Comment Re:I'll bite (Score 1) 265
Because there's no such thing as an assignment operator in bash. Everything is a string token at first (even numbers aren't number unless you're in arithmetic evaluation context), and then tokens get interpreted in various ways once split by whitespace.
x = 3 happens to be three tokens, the first one being the command 'x', the other two being parameters '=' and '3' to command 'x'.
x=3 is one token and it doesn't mean assignment unless it's in the command preface where assignments take place.
This is from 'man bash', under SHELL GRAMMAR / Simple Commands:
A simple command is a sequence of optional variable assignments followed by blank-separated words and redirections, and terminated by a control operator. The first word specifies the command to be executed, and is passed as argument zero. The remaining words are passed as arguments to the invoked command.

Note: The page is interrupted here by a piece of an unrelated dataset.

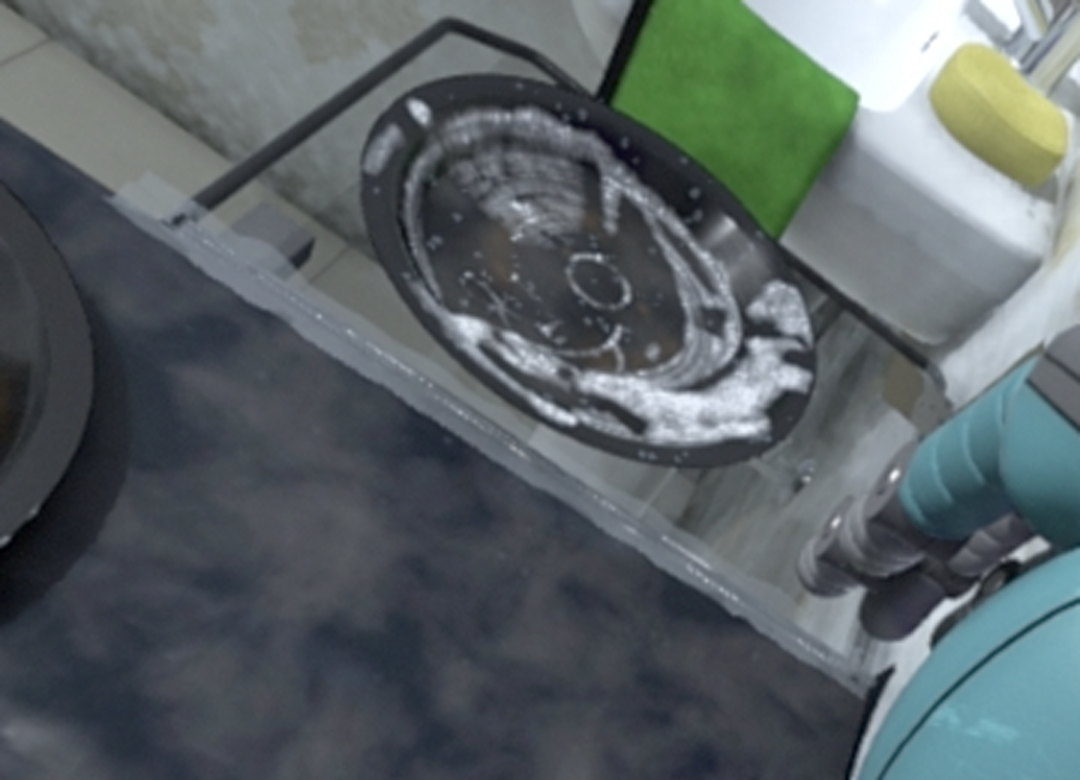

The AC failed to recognise the $(command) construct, which is 'execute this command and give me its output as a string.
And the AC also messed up the arithmetic. This is what should have been written:
x=$((x+1))
This three are even better:
((x = x + 1))
((x += 1))
((x++))
Variable expansion happens in the arithmetic context (see 'man bash' / EXPANSION / Arithmetic Expansion), so doing $(($x + 1)) is actually wrong, because if $x expands to 'y' then you end up with $((y + 1)), which might be useful sometimes, but given the lack of understanding shown it's probably not what you're actually trying to do.
RTFM means 'man bash' in this case. It may take you a day to go through it and experiment with what you learn in each section, but it's worth it.